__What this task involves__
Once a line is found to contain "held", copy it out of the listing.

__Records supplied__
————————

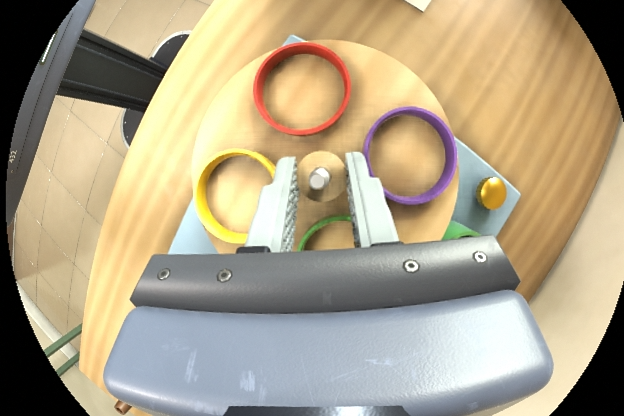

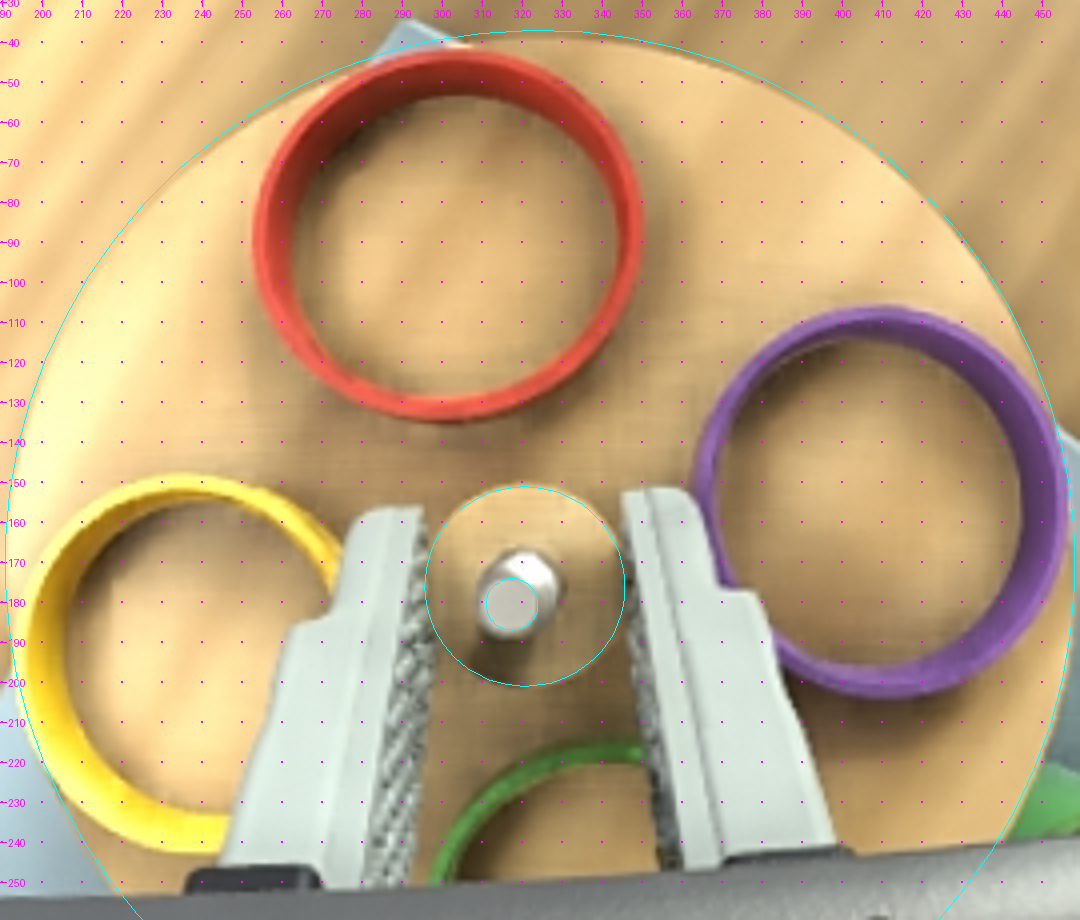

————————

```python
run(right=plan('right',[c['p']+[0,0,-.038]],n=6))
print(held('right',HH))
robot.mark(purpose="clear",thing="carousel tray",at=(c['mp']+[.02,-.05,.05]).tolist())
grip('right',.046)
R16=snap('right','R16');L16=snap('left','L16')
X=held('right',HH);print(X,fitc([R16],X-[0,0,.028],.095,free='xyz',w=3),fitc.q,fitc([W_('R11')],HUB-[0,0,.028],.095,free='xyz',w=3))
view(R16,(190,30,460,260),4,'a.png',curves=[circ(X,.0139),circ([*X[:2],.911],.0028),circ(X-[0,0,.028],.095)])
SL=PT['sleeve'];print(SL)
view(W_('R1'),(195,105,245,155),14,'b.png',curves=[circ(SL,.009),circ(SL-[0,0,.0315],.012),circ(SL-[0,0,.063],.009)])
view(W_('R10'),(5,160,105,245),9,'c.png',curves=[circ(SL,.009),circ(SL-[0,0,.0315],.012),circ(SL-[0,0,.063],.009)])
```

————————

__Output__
print(held('right',HH))
X=held('right',HH);print(X,fitc([R16],X-[0,0,.028],.095,free='xyz',w=3),fitc.q,fitc([W_('R11')],HUB-[0,0,.028],.095,free='xyz',w=3))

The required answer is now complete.